Your Friday Drinking Instructions Sits At The Roundtable

Todd Warshaw

Roundtables seem to be all the rage right now, so I had one myself over a few drinks.

It seems to me that more and more bloggers like asking questions and having mailbags and, y'know, interacting with readers. We've been told by the muckittymucks at the mothership that it's a great way to build the community. Fine, ok, I'll do that. But, most of the time, I neither want to ask your opinions nor receive them, let alone spend hundreds of words responding to them.

You know those beers in the basement I bought five years ago? Can I still drink them? - (redacted), Columbus, OH

It's shocking to me that I'd even answer this question given where it's coming from. But luckily, there's an answer. Depending on the type of beer, beers usually retain the taste with which they were bottled for three to six months. The reason why bottles are dark is because light + beer = gross. So keep them in a darker place and you'll be fine. But after 3-6 months, the seal on the cap starts to break down and the active yeasts in the beer start eating the good stuff when they react with new oxygen, turning that delicious Bell's Smitten Rye you bought last year on sale into vinegar. Don't do it. Unless you buy Michelob Ultra, which provides so few opportunities for anyone to deduce that yes, you are indeed drinking beer - in which case it'll just break itself down to water.

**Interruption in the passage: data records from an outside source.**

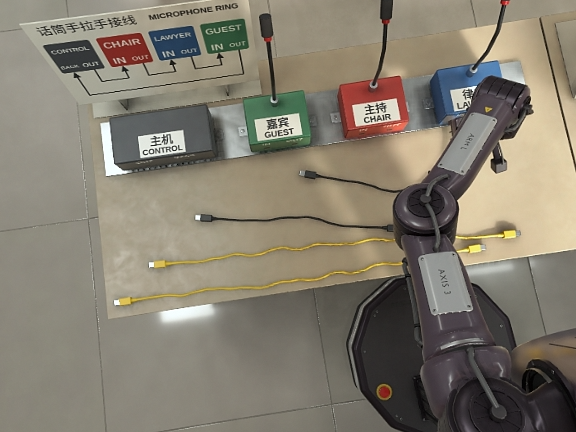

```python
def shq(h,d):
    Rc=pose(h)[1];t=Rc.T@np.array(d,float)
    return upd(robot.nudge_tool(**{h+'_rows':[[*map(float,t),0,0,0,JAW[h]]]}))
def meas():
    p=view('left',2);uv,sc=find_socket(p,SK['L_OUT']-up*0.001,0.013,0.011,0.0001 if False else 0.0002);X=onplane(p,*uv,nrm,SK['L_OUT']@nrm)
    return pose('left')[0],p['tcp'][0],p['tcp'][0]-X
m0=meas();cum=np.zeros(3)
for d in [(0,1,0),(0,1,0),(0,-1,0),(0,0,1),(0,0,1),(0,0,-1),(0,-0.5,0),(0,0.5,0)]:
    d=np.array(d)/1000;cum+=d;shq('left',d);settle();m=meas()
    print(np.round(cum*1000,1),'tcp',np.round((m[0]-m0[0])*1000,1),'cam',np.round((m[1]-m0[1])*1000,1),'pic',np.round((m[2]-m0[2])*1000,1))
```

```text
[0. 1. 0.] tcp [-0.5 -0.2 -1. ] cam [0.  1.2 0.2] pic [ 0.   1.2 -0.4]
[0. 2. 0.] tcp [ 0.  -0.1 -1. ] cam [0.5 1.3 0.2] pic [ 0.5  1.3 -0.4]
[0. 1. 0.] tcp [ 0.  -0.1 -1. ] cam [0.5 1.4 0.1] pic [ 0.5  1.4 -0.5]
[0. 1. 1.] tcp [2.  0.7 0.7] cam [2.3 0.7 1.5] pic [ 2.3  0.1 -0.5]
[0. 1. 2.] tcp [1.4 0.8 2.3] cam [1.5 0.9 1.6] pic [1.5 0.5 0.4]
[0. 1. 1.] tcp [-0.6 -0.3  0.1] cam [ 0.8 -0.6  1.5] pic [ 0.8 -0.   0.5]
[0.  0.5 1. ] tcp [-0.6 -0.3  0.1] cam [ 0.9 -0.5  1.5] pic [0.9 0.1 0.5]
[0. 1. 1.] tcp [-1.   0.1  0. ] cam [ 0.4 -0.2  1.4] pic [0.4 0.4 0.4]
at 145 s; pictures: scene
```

BONUS: Twitter, as usual, has exactly the answer we were looking for:

In 1956, the US government ran an experiment and found that beer would be drinkable even after a nuclear explosion. — Strange Facts (@BeIieveOrNot) January 17, 2014

I can't tell if irradiated beer is a good idea or not - but I do know that cold beer -> warmth -> cold again is gross, so this author will, FOR SCIENCE, attempt to hold a beer in the vicinity of the next nuclear explosion we know will occur - likely either on the field in East Lansing next fall (assuming little line improvement)  or in the neighborhoods after the game (assuming Cook regression+line improvement).

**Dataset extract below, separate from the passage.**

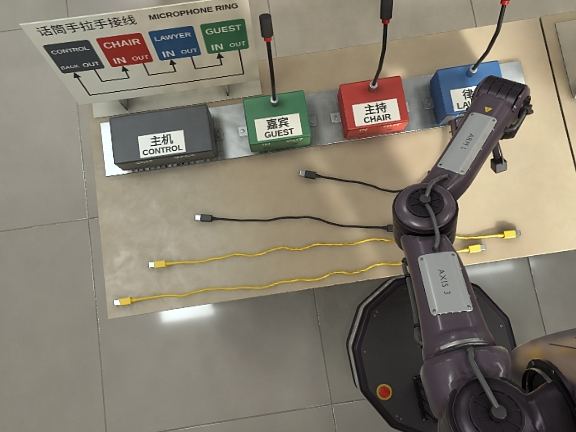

A press conference Friday to introduce an assistant coach? Really, MythAgain? MSU must really be in their heads now. - D. Sharp, Detroit

Don't be a doofus. I do like feel something toward the attempt at rhyme though. There's really no question for me to answer there.

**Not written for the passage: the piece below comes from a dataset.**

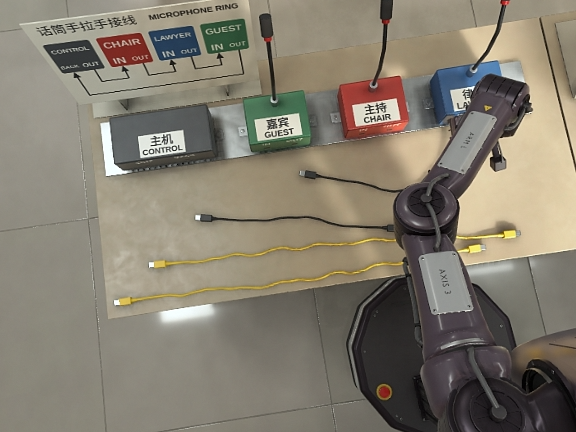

If you can't distinguish sarcasm in 140 characters then maybe Twitter's a little too advanced for you. -Drew S., Detroit

Wait a minute... I think these guys might be the same person... in case you're wondering, yes, it's incredibly easy fodder. The condescension? Check. Bad jokes? Check. The chip on the shoulder so obvious it causes others pain? Yep. The one nice thing about football season being over is that "Drew S's" comments become even less topical.

If you could be any athlete in the world outside of a "major" sport, who would you be? -Dan

I've often said I'd want to play baseball or quarterback, but assuming those and soccer are off the table, I want to be this guy (not the part where he's getting shoved as a kid...)

Holy wah does that look fun, right? Apparently it's crazy dangerous though. Can't imagine why.

Are you actually going to write about beer today? We talked about this, man. We talked about this. -Zach T

I'm clinging to the time we have left together before pale ales and spring IPAs team up to wreck the goodwill the craft brewing industry has built up since the late summer when oktoberfests, porters, and winter warmers swooped in to save the day. I'm currently dredging the depths of how dark porters and stouts can get, and I don't have an easy answer for you. Right now the Take the Black Stout by Ommegang is probably the darkest stout I've had, with some of the odder Bell's offerings at Ashley's coming in a close second or a New Holland Dragon's Milk. But in this kind of winter, alternating between oddly cold and oddly not-cold (descriptive, right?) I like a mix of the two, generally tending to go for porters. I'll take them while I still can. I recently ventured back up to the Northeast and got myself a Narragansett Porter, which was delicious. Narragansett is one of those sneaky good breweries that has reinvented itself and doesn't charge too much for a quality six-pack (6.99 for six tallboys). That's a win in my book.